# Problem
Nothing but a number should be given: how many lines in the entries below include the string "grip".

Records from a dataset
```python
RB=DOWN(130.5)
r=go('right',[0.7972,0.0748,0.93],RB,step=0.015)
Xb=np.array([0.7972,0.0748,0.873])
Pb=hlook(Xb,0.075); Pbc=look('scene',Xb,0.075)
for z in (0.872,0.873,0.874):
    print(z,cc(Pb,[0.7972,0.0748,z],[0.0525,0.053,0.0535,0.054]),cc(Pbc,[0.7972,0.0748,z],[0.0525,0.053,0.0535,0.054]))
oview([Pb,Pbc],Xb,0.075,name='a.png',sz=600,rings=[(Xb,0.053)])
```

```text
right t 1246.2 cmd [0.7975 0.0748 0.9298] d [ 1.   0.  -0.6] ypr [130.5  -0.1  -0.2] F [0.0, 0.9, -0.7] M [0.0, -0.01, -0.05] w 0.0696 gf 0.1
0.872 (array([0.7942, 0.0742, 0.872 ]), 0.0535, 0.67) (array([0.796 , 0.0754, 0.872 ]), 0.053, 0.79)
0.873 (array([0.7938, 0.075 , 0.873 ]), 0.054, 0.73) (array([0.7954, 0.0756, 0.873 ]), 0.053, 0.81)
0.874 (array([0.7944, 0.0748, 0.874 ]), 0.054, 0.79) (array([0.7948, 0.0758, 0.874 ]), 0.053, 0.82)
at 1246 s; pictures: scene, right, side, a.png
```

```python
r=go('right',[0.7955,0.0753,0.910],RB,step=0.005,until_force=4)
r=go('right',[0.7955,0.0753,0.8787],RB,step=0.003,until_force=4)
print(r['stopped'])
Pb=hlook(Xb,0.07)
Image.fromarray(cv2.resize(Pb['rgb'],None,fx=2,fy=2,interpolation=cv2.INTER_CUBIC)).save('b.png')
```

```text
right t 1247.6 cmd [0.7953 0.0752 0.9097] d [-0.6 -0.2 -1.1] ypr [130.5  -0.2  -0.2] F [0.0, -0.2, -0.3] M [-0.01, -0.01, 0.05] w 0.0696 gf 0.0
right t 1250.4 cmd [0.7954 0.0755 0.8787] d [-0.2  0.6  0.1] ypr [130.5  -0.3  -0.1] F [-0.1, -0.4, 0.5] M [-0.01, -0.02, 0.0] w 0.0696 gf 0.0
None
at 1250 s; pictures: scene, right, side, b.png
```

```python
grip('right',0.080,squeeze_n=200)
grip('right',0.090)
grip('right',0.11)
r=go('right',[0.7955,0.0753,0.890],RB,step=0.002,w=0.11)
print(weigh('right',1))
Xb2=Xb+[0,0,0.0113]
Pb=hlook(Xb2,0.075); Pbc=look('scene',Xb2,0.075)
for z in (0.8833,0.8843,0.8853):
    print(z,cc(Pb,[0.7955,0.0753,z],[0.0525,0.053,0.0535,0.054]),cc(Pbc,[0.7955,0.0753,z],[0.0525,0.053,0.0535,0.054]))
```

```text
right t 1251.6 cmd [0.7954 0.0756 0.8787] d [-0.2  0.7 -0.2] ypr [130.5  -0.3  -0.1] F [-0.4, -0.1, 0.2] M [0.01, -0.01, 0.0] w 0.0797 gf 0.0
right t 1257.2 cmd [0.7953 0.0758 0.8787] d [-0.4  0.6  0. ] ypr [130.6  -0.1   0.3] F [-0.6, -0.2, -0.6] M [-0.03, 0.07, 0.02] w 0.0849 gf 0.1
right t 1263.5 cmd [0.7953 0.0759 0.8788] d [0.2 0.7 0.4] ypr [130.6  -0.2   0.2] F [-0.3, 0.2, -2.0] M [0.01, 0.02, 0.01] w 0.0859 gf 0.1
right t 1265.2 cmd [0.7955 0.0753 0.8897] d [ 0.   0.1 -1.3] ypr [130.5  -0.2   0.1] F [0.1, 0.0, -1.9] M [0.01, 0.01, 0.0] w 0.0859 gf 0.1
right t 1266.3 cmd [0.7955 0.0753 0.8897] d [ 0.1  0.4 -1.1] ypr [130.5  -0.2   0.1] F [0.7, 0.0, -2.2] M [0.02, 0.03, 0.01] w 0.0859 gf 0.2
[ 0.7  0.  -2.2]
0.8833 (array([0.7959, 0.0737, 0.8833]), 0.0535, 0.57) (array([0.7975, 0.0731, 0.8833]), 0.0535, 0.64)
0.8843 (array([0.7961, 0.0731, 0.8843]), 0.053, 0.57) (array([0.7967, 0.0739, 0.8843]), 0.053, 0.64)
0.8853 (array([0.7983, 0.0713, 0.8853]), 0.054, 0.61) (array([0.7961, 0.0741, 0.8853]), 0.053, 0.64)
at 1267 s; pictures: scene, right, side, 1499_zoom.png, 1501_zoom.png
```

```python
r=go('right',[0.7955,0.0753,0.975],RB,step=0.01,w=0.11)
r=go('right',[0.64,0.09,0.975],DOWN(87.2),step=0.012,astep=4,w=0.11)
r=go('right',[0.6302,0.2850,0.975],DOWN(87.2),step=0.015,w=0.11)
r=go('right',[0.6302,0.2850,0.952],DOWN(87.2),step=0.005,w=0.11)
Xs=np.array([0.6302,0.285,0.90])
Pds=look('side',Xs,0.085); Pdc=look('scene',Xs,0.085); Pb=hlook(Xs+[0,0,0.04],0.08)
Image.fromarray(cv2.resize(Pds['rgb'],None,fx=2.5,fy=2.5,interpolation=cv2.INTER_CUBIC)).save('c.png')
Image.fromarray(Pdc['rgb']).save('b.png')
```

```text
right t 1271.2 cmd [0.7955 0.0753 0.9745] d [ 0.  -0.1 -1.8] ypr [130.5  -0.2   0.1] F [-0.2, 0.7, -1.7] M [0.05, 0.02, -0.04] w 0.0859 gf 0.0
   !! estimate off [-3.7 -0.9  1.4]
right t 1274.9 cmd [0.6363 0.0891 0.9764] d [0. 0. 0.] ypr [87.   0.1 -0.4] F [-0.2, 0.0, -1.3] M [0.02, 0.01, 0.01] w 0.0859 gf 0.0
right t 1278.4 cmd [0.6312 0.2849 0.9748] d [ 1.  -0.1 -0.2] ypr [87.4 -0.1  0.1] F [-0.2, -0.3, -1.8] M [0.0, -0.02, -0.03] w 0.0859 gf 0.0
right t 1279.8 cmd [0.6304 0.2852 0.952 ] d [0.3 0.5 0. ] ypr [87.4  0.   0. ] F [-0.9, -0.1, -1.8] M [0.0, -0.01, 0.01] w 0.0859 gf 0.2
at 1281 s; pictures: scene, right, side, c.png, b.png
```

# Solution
3